Another tornado spinning up dirt directly underneath a fast spinning mesocyclone near Sayre, Oklahoma.  A beautiful storm at this point!  Thought this was going to drop a big multiple vortex tornado right in front of us, but it never grew beyond this.

Awesome storm structure with beaver tail, wall cloud, quickly rotating mesocyclone and dusty tornado underneath near Sayre, Oklahoma.

Had to get a photo in front of this storm!  It had everything.

A short while later as the mesocyclone was approaching.  Still a fast rotating wall cloud, somewhat rain-wrapped, and producing funnel after funnel.

Meso really getting close at this point.  Strong rotation and funnel very close to the ground.  May have touched down again here but not for certain.  Still southeast of Sayre and west of Carter, Oklahoma.

Very close to producing a tornado here.  Strongly rotating wall cloud and funnel.  This is looking directly into the notch from the northeast side near the forward flank core.  Had to get out of here shortly after this photo was taken.  The storm later went on to produce a large tornado that hit Elk City, Oklahoma.

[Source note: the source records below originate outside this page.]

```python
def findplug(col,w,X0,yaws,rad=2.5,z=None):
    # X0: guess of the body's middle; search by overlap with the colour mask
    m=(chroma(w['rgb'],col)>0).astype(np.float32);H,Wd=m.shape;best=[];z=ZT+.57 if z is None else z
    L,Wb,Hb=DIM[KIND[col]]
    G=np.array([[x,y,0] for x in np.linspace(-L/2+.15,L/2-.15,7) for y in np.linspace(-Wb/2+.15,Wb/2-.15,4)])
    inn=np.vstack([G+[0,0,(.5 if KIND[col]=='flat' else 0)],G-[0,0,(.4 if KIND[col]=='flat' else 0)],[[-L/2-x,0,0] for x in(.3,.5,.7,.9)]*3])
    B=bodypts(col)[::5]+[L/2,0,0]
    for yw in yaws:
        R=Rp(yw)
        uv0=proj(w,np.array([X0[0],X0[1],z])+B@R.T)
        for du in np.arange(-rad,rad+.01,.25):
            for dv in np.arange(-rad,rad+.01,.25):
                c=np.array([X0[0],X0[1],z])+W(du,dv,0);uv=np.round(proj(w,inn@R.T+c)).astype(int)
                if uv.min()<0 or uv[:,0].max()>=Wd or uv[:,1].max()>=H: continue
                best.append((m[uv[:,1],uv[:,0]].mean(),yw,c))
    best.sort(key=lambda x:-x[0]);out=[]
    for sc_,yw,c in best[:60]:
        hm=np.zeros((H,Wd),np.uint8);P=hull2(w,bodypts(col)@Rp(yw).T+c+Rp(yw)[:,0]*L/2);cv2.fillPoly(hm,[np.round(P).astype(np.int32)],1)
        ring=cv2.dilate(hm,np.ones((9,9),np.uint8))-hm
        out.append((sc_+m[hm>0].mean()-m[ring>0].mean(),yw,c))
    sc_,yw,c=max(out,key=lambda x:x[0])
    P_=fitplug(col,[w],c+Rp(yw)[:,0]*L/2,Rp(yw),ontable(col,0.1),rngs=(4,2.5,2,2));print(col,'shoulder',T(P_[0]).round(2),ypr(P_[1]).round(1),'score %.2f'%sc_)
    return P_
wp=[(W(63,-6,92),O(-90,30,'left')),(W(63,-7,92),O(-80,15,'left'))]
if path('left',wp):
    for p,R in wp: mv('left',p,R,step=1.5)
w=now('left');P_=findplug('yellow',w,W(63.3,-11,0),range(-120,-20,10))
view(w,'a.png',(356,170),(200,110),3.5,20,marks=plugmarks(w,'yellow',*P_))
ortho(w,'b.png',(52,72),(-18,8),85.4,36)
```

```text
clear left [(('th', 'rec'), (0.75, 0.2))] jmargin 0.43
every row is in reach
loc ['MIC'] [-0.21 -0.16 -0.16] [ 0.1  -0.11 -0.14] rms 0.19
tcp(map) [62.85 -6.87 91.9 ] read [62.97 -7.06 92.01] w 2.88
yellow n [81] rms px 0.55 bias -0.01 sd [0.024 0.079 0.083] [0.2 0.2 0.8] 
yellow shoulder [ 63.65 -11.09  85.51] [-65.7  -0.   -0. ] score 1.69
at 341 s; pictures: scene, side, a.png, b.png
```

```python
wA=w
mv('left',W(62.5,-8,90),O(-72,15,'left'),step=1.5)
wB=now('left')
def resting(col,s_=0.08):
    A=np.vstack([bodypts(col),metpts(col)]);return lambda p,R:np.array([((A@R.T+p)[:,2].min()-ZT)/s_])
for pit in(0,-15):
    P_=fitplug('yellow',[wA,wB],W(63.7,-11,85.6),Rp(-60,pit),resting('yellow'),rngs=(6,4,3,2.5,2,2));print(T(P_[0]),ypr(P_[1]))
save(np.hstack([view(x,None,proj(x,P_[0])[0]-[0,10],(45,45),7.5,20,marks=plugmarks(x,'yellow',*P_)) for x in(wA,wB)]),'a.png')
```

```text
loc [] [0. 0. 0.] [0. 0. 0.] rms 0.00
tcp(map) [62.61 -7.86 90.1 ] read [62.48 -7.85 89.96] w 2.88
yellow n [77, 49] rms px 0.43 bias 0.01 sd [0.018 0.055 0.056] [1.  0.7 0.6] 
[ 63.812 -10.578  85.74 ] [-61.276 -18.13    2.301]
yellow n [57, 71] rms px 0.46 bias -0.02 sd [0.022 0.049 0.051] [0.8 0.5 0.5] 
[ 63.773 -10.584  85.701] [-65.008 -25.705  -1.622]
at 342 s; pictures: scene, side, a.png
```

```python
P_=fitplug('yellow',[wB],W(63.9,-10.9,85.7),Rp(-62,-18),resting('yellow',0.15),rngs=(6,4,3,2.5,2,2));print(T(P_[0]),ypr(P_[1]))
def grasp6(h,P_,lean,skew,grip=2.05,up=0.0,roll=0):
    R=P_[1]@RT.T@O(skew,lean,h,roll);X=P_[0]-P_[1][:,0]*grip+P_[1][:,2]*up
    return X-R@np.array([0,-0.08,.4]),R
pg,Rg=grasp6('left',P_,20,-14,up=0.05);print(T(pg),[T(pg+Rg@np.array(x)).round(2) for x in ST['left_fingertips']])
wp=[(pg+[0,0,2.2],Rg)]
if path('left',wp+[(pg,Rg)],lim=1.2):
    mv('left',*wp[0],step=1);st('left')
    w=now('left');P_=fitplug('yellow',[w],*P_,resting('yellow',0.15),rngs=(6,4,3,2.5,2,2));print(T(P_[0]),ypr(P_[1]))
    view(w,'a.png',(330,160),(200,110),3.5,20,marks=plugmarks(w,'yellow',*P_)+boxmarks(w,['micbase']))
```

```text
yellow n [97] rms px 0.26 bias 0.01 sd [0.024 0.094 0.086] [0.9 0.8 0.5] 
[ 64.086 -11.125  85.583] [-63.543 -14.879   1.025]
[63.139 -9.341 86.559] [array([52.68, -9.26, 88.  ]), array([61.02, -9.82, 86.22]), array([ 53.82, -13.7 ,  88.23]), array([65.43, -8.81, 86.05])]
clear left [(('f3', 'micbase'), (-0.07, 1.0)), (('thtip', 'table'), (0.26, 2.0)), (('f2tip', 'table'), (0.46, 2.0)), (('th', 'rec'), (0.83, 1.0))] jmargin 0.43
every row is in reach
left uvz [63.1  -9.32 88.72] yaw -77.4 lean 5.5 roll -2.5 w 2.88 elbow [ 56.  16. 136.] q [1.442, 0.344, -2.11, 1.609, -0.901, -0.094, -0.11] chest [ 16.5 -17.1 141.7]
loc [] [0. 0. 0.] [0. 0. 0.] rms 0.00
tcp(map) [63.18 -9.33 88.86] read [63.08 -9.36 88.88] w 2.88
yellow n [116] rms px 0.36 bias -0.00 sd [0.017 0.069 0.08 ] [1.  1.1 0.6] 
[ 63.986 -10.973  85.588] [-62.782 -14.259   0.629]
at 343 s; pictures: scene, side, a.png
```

Ended the day with a terrific cloud to ground lightning show near Gotebo, Oklahoma.

UNREAL lightning strike that occurred directly in front of our car and right in the middle of my camera frame!  Probably will never get a lightning shot even comparable again in my lifetime.  Fortunately, I was in the car and had a remote trigger for my camera, which was outside on a tripod.  Camera settings were ISO 800, f/22, and 20 second exposure.


Mesoscale discussion issued at 1:19 PM making note of the tornado watch that will be issued shortly.

Particularly Dangerous Situation (PDS) tornado watch issues at 1:50 PM until 10:00 PM CDT.  Note the high likelihoods for tornadoes, wind and hail.  

New mesoscale discussion issued at 4:56 PM, highlighting the small area where tornado risk would be greatest as well as extremely large hail.  This area highlighted was where the 2 storms in which we saw tornadoes were located.

Another mesoscale discussion issued at 7:29 PM, highlighting a continued tornado risk east of where the current tornado watch was in place.



  Wes Hyduke and I left Minnesota on this morning and drove to northwest Kansas where we intercepted a couple of photogenic supercell thunderstorms.  This chase was primarily by chance as we were on our way to chase in the Texas Panhandle the next day.  We decided to take a detour to view the storms in northwest Kansas and glad that we did.

Terrific mammatus display on the storm as we approached near Hill City, Kansas.

Looking directly upwards at the mammatus clouds under the anvil on the storm west of Hill City, Kansas.

The storm started to get some decent structure near Hoxie, Kansas.  I love chasing in the wide open Plains!

Looking at the storm updraft and inflow bands feeding into it near Hoxie, Kansas.  Severe thunderstorm at this point.

Captured a cloud-to-ground lightning strike out of the storm as we watched from the southeast side.

Great structure on the storm at this point but storm starting to congeal and become more of a cluster.

A left-moving low precipitation supercell north of Garden City, Kansas at the end of the day.